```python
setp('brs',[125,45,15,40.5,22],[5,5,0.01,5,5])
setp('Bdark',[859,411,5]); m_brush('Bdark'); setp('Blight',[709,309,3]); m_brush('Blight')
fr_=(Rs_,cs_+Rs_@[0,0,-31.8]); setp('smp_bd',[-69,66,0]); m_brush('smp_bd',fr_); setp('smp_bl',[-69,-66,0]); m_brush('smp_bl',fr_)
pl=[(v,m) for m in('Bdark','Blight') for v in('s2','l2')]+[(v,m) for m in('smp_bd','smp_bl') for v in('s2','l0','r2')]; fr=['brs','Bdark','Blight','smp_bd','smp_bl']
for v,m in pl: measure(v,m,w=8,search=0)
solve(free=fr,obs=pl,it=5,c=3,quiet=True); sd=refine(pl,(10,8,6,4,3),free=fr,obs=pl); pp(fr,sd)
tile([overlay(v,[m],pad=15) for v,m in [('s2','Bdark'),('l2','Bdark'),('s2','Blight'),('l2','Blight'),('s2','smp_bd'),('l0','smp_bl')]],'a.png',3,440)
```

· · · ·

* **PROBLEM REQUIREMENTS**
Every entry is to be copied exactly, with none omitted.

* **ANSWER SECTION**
```python
setp('brs',[125,45,15,40.5,22],[5,5,0.01,5,5])
setp('Bdark',[859,411,5]); m_brush('Bdark'); setp('Blight',[709,309,3]); m_brush('Blight')
fr_=(Rs_,cs_+Rs_@[0,0,-31.8]); setp('smp_bd',[-69,66,0]); m_brush('smp_bd',fr_); setp('smp_bl',[-69,-66,0]); m_brush('smp_bl',fr_)
pl=[(v,m) for m in('Bdark','Blight') for v in('s2','l2')]+[(v,m) for m in('smp_bd','smp_bl') for v in('s2','l0','r2')]; fr=['brs','Bdark','Blight','smp_bd','smp_bl']
for v,m in pl: measure(v,m,w=8,search=0)
solve(free=fr,obs=pl,it=5,c=3,quiet=True); sd=refine(pl,(10,8,6,4,3),free=fr,obs=pl); pp(fr,sd)
tile([overlay(v,[m],pad=15) for v,m in [('s2','Bdark'),('l2','Bdark'),('s2','Blight'),('l2','Blight'),('s2','smp_bd'),('l0','smp_bl')]],'a.png',3,440)
```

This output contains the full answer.